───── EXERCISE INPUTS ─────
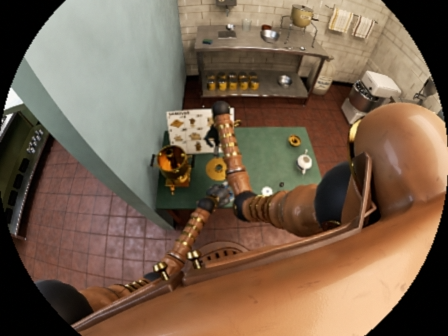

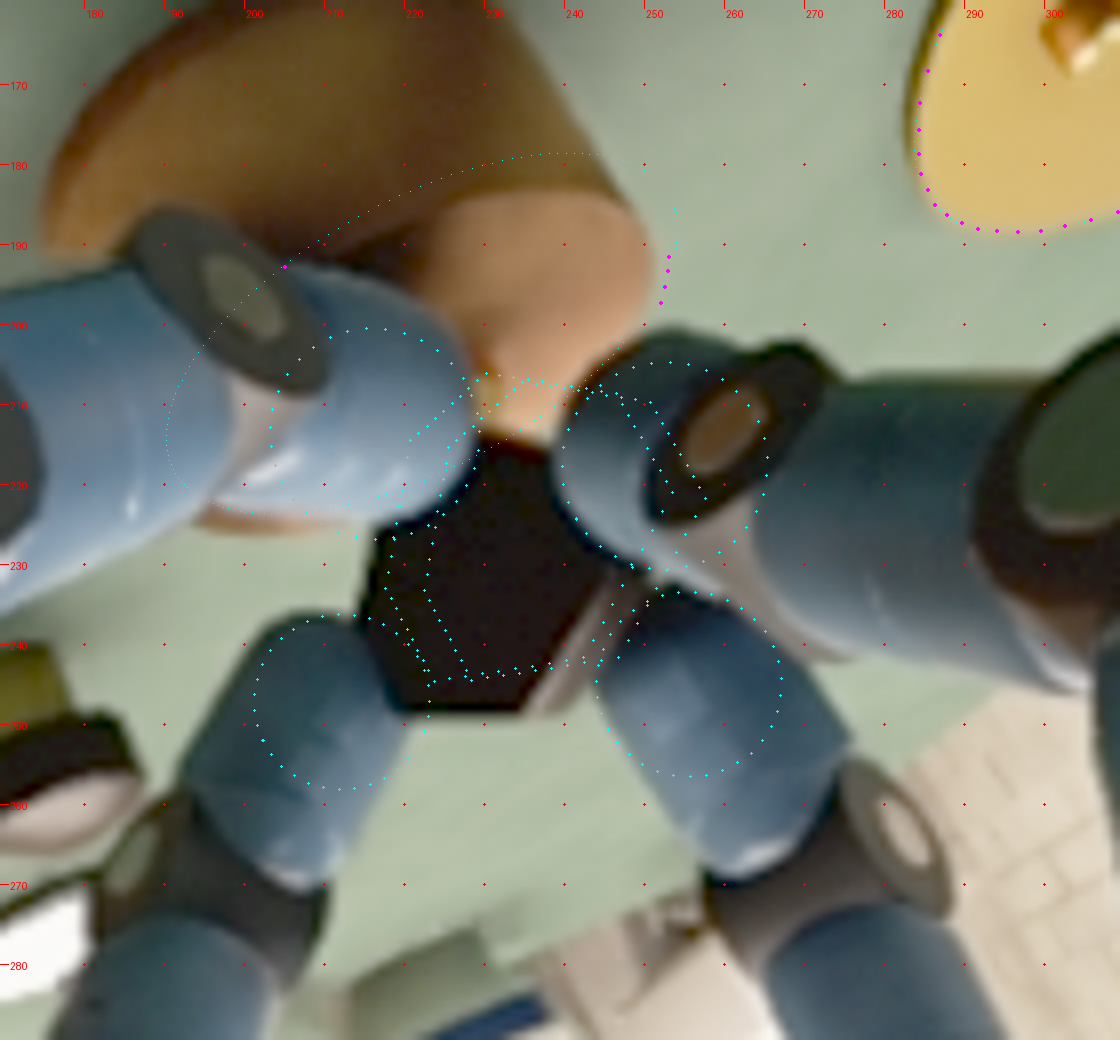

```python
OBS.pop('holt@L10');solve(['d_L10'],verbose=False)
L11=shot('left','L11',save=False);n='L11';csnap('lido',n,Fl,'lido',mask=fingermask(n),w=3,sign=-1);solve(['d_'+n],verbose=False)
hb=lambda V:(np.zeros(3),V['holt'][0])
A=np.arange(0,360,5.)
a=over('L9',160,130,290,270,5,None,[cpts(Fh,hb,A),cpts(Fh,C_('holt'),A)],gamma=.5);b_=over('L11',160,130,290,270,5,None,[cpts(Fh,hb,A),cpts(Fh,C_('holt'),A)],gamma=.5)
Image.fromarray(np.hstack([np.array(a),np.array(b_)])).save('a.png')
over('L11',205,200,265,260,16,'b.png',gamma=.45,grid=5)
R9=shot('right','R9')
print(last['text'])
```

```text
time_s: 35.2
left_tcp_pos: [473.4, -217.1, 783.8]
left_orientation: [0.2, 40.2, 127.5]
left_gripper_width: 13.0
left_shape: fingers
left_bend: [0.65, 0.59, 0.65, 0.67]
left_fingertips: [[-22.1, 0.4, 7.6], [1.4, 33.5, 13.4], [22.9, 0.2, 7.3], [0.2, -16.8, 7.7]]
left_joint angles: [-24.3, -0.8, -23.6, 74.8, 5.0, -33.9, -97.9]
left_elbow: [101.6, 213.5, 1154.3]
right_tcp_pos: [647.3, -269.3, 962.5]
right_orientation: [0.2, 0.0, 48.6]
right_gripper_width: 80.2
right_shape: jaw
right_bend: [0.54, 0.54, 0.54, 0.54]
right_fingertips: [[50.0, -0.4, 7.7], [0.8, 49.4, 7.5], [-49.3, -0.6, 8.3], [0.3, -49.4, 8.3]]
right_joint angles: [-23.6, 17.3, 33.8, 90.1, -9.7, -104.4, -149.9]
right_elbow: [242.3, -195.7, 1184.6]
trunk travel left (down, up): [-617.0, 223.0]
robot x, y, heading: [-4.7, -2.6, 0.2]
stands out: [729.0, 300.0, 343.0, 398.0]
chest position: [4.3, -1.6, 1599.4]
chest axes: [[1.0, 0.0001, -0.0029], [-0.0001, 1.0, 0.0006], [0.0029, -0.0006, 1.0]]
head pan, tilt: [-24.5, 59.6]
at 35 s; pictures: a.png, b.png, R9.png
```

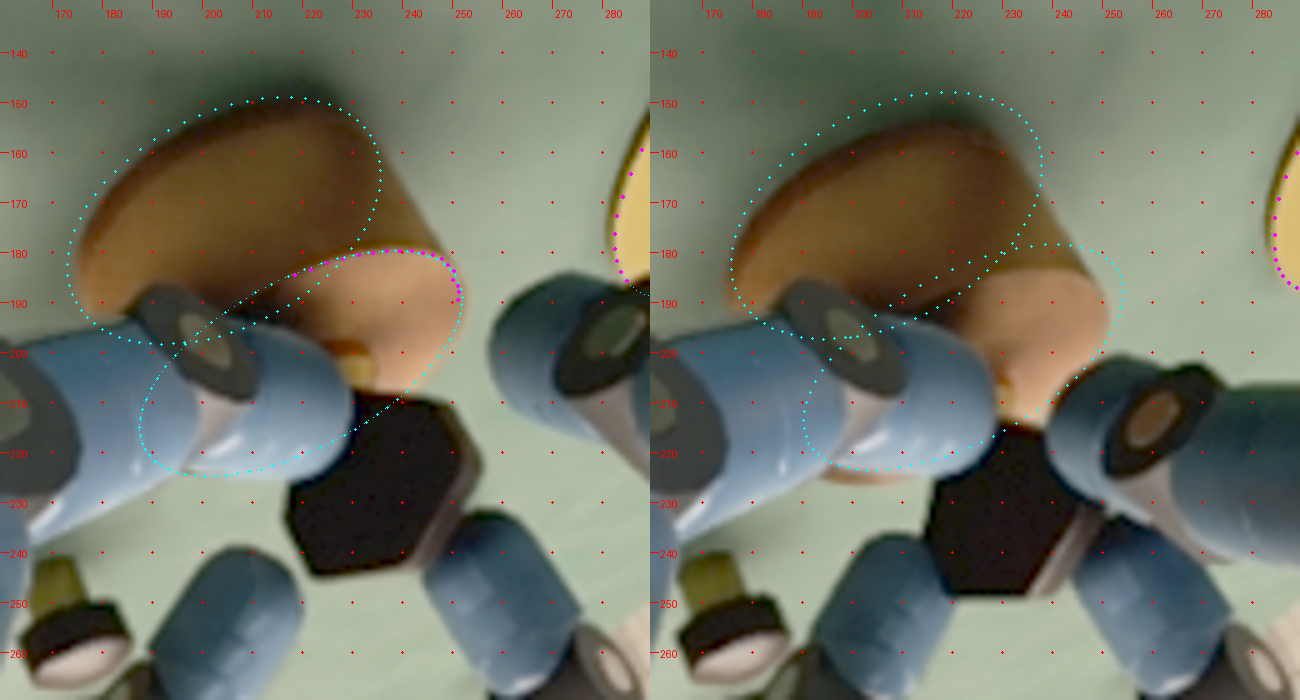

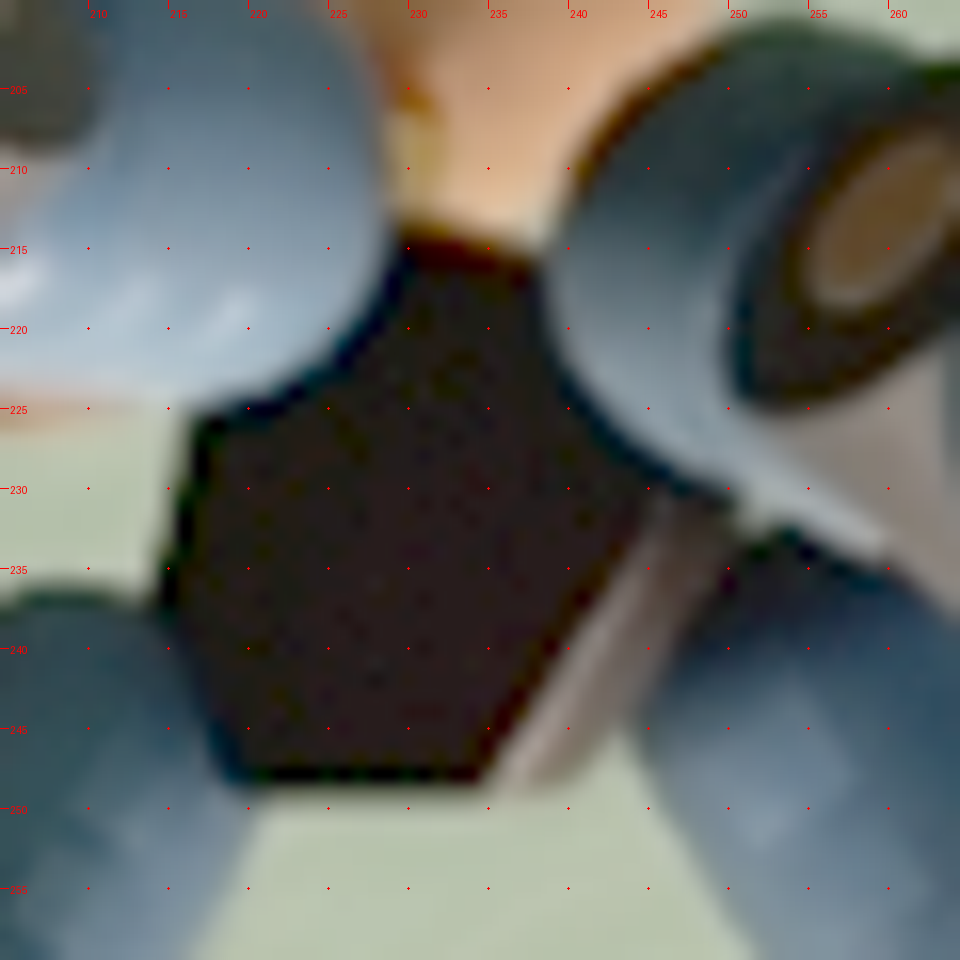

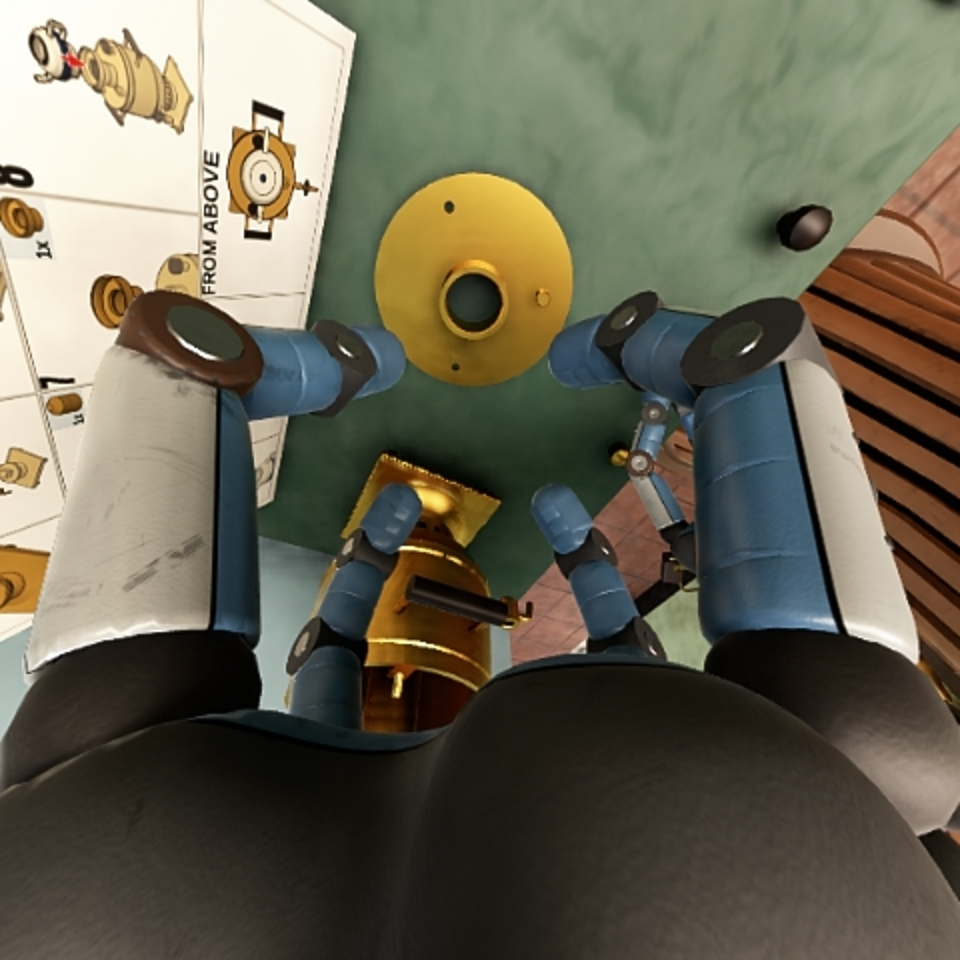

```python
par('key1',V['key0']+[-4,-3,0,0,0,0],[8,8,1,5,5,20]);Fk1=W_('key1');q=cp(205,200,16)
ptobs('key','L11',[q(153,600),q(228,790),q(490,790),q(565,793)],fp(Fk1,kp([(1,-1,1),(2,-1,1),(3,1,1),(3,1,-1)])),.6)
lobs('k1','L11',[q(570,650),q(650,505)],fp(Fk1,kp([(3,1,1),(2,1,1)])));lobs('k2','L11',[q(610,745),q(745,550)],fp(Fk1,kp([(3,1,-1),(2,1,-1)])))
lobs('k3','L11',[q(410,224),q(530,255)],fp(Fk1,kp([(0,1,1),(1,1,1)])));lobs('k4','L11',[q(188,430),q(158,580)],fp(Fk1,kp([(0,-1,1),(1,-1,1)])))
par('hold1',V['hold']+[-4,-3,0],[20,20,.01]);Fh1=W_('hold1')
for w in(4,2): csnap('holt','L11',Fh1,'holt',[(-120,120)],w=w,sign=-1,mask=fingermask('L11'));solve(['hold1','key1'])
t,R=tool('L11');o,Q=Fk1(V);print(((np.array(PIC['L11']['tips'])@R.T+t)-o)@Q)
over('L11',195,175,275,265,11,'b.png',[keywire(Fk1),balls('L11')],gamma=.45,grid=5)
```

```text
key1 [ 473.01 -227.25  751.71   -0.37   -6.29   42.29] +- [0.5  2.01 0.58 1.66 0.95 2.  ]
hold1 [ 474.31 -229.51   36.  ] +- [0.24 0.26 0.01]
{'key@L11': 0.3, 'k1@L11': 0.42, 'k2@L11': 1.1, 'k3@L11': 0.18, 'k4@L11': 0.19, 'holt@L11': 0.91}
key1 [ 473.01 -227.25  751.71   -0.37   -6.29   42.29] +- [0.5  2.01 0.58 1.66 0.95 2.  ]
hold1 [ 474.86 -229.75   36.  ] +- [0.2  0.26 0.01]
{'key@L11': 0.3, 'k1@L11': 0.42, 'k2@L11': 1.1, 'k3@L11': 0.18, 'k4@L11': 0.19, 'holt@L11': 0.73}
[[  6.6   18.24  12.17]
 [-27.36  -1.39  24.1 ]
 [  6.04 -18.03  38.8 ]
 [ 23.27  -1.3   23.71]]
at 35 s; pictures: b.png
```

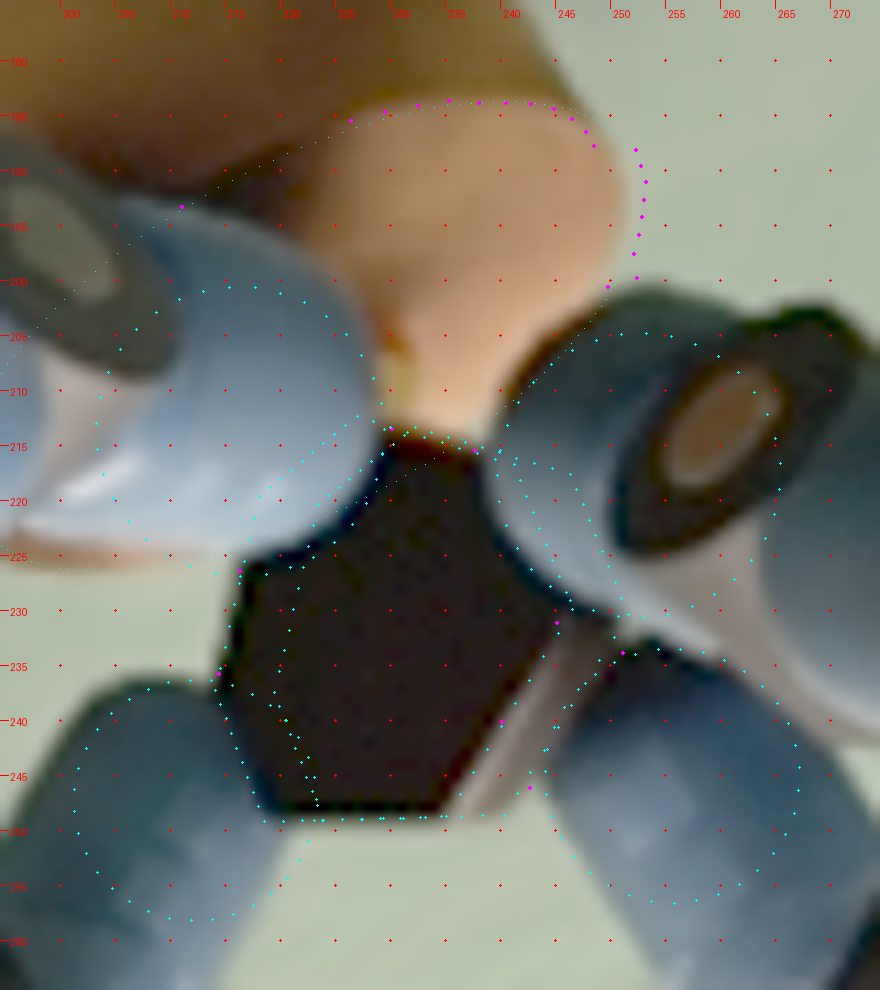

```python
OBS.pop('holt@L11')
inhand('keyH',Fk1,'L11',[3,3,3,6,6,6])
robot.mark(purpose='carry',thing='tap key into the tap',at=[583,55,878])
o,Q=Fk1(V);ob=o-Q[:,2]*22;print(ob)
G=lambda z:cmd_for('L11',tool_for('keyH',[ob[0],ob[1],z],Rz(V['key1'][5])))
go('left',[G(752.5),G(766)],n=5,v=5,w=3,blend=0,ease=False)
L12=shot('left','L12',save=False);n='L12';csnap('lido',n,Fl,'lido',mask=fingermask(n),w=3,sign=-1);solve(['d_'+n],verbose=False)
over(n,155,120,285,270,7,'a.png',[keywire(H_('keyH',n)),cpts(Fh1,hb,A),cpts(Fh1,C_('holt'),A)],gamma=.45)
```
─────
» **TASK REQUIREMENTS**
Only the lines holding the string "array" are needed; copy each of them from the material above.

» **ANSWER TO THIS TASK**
Image.fromarray(np.hstack([np.array(a),np.array(b_)])).save('a.png')
t,R=tool('L11');o,Q=Fk1(V);print(((np.array(PIC['L11']['tips'])@R.T+t)-o)@Q)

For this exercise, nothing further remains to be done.